The ultrafilter lemma states that every proper filter on a set X is contained in some ultrafilter on X.
Wikipedia says that in ZFC one can prove the ultrafilter lemma, but in ZF it's not possible to prove it. How is it possible to prove that in ZF it's not possible to prove the ultrafilter lemma?
How can you prove that the theory of fields does not prove the existence of some $x$ such that $x\cdot x=1+1$? You exhibit a field in which this statement is false.
How can you prove that $a\cdot b=b\cdot a$ is not provable from the axioms of a group? You exhibit a group in which this statement is false.
So, how can you prove that the ultrafilter lemma is not provable from the axioms of $\sf ZF$? Well, you exhibit a model of $\sf ZF$ in which the statement is false.
Models of set theory tend to be conceptually "harder" since (1) there are no "easy examples" like in the case of groups, or even $\Bbb N$ or $\Bbb R$ being "easy enough examples" for their respective theories, and (2) since we think of $\sf ZF$ as being kind of the basis of mathematics, at least in some sense, it is hard to think about different models of it, because that means different universes of mathematics, and to some extent different mathematics. And that leap is hard to make.
Setting aside these issues, the easiest way to study models of $\sf ZF$, specifically in the context of relative consistency results, is by Cohen's technique of forcing and von Neumann's and Gödel's approach to inner models. Fortunately, you'll need to combine both of these approaches in order to get consistency results without the axiom of choice.
Putting that technicality aside, the easiest way to make something fail, is to add a counterexample. So, a set without a non-principal ultrafilter, for example. But that can be a bit hard to envision. So instead, we can see what consequences the ultrafilter lemma have, and then see if any of those is easy to negate.
Luckily, the ultrafilter lemma has so many consequences and equivalences that it's a serious contender to the "most useful weak choice principle". The easiest thing we can prove is every set can be linearly ordered. This is best proved using the compactness theorem for first-order logic, which itself is equivalent to the ultrafilter lemma.
Now it's a bit easier to negate that.
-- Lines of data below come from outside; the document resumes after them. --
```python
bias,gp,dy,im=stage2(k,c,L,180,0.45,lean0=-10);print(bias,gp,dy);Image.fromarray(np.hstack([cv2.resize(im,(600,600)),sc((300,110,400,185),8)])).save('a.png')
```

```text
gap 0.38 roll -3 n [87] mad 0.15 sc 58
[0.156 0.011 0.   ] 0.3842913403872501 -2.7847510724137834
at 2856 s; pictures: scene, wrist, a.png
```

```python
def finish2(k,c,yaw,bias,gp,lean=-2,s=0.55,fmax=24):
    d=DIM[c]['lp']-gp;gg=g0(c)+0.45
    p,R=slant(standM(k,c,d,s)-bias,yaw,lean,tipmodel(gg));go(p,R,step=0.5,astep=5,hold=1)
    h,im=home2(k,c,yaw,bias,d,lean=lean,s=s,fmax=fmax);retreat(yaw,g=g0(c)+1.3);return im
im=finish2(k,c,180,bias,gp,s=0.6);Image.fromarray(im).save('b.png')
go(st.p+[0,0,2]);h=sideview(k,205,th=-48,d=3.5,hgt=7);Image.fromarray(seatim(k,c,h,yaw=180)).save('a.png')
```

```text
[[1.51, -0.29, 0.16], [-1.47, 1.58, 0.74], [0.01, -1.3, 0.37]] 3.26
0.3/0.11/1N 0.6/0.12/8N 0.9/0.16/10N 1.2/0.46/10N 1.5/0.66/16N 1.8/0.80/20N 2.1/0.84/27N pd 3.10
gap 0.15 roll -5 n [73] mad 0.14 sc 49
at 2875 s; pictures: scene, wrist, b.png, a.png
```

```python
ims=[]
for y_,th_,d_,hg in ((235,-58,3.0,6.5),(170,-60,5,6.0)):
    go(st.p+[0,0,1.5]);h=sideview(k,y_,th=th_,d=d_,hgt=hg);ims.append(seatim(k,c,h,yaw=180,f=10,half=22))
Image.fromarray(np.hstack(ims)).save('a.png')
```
Namely, adding a set which cannot be linearly ordered. The simplest approach to non-well-orderable sets will generally yield sets which are in fact amorphous, that is, they cannot be split into two disjoint infinite sets. And if $A$ is amorphous, then $A$ cannot be linearly ordered. Let's prove that.
Proposition. Suppose that $A$ is an amorphous set, then $A$ cannot be linearly ordered.
Proof. If $<$ was a linear ordering of $A$, then for each $a\in A$, $A_a\{b\in A\mid b<a\}$ and $A^a=\{b\in A\mid a\leq b\}$ forms a partition of $A$, so exactly one of those is infinite; moreover $\{a\in A\mid A_a\text{ is finite}\}$ and $\{a\in A\mid A^a\text{ is finite}\}$ is itself a partition.
Without loss of generality, we can assume that $A_a$ is finite for all but finitely many $a\in A$, otherwise simply consider the reversed order (or the symmetric argument), and by removing the finite remainder we can assume that $A_a$ is finite for every $a\in A$. Now, note that by linearity and finiteness, each $A_a$ has a unique finite size, and since $A$ is infinite, $\{|A_a|\mid a\in A\}$ is an infinite set of natural numbers in bijection with $A$. So by splitting that set of integers into two infinite subsets, we can get two disjoint infinite subsets of $A$, which is a contradiction to being amorphous. $\square$
Now, you might ask, how do we prove that the existence of an amorphous set is even possible? Well, that requires a lot more technical details. There are numerous technical "blackbox-able" theorems that will tell you that given a structure in some language $\cal L$ with a sufficiently rich automoprhism group, and a sufficiently rich algebra of subsets of our structures, we can create a "copy" of this structure where the algebra of subsets is the power set of our "copy".
Applying this to $\cal L$ being the empty language, our structure an infinite set, the autmorphism group being just all the permutations, and the subsets being the finite and co-finite sets will traditionally satisfy these requirements and result in an amorphous set. If you want to longer version, I recommend starting with Jech's "The Axiom of Choice" book or with Halbeisen's "Combinatorial Set Theory".